Ifield was formerly a separate parish and is now a small hamlet to the south of the A2. The former parish is split between the unparished area of Gravesham and Cobham.

==Schools==
The Earls of Darnley left Cobham Hall in 1957; since 1962 it has been Cobham Hall School, a private boarding school for girls; it opens to the public on some occasions in the year.

In addition to Cobham Hall School, there is a local primary school, Cobham Primary School. There is also a local pre school, Cobham Community Pre-School.

==Other features==
There are two areas of open space in the parish: Cobham Park, which includes extensive woodlands; and Jeskyns, a one-time farm of 360 acres (147 ha), which has been turned into a greenspace area by the Forestry Commission.

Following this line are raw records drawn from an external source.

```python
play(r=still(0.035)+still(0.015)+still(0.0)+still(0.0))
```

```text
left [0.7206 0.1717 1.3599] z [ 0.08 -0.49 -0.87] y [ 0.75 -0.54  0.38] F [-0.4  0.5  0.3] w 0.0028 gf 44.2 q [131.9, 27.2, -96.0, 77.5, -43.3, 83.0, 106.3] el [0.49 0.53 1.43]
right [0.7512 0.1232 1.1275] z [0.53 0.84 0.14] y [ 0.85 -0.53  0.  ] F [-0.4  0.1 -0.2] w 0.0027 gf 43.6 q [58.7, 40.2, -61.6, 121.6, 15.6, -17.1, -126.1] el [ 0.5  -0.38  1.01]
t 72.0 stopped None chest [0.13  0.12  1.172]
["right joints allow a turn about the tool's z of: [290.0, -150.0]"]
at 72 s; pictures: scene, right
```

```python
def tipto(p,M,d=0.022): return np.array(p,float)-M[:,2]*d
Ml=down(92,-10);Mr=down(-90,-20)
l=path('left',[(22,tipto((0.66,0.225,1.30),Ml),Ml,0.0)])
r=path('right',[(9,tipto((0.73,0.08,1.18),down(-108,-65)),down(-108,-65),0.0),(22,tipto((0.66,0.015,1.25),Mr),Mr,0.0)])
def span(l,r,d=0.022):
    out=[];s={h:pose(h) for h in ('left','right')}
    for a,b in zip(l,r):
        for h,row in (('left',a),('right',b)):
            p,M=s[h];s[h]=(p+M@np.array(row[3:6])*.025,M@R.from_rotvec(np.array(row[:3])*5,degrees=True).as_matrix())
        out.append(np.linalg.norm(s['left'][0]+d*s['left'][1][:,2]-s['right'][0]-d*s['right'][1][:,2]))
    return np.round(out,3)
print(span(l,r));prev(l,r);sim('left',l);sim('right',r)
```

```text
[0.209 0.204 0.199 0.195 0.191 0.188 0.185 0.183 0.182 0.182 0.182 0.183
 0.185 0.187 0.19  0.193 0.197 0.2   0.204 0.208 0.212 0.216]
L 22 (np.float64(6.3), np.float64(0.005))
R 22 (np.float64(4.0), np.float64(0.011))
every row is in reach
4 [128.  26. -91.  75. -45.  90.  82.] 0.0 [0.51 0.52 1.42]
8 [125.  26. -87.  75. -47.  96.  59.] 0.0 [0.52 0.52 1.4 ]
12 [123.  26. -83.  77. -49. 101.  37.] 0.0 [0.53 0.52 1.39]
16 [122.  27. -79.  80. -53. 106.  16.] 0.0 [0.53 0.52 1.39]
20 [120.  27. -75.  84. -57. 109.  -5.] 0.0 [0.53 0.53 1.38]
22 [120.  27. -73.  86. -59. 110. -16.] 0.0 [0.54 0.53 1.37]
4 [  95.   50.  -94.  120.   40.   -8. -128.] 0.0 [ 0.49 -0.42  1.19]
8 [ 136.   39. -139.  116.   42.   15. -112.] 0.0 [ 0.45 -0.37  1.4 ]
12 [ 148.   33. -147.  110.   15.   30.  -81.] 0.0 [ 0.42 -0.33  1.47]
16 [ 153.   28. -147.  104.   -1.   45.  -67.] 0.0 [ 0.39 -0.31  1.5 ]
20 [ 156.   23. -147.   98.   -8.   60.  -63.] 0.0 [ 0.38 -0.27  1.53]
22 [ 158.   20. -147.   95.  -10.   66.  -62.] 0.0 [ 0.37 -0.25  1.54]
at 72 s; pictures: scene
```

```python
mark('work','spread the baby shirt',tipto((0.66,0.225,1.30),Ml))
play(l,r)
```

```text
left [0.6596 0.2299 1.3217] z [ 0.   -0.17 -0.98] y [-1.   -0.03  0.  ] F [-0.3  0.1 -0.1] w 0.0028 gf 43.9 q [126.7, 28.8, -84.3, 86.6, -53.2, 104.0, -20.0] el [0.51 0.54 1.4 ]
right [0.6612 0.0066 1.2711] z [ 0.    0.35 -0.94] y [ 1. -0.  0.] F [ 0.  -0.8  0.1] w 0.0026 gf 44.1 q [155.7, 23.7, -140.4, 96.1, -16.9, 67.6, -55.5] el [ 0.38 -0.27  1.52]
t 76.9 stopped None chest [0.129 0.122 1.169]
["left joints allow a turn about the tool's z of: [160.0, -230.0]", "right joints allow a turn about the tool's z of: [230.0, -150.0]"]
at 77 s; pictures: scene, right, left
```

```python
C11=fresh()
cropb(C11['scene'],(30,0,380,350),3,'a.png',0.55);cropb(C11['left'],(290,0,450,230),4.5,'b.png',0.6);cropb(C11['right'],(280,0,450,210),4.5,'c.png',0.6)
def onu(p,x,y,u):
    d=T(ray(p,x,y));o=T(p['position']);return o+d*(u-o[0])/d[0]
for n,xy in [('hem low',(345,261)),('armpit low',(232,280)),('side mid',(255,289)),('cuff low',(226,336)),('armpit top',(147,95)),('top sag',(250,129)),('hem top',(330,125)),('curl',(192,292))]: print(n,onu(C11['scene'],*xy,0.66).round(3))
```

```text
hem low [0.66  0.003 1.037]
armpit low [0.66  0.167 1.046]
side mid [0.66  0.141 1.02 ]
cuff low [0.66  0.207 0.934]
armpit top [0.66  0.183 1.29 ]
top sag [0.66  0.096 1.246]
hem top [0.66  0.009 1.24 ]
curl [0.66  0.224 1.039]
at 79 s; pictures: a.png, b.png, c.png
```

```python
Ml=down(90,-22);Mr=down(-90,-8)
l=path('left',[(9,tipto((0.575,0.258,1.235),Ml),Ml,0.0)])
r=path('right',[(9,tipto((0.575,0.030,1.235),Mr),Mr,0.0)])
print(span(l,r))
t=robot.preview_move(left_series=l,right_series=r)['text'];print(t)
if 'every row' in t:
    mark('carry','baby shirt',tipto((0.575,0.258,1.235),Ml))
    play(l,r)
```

The village was also linked to its namesake , a which was an active Royal Navy vessel between 1953 and 1966.

Cobham is served by Sole Street railway station, on the Chatham Main Line which runs from Gillingham to London Victoria via Bromley South.

==People==

Cobham has associations with Charles Dickens, who used to walk out to the village: he set part of The Pickwick Papers in The Leather Bottle pub. Other people connected with Cobham include Sir Joseph Williamson, who bought Cobham Hall in 1696, and the insane artist Richard Dadd, who, while recuperating in Cobham, murdered his father in 1843. The Hon Ivo Bligh, the first English cricket captain to attempt to recover The Ashes from Australia, became the 8th Earl of Darnley in 1900, taking over the family home of Cobham Hall. Author Ralph Arnold lived at Meadow House, which is described in his book A Yeoman of Kent (1949).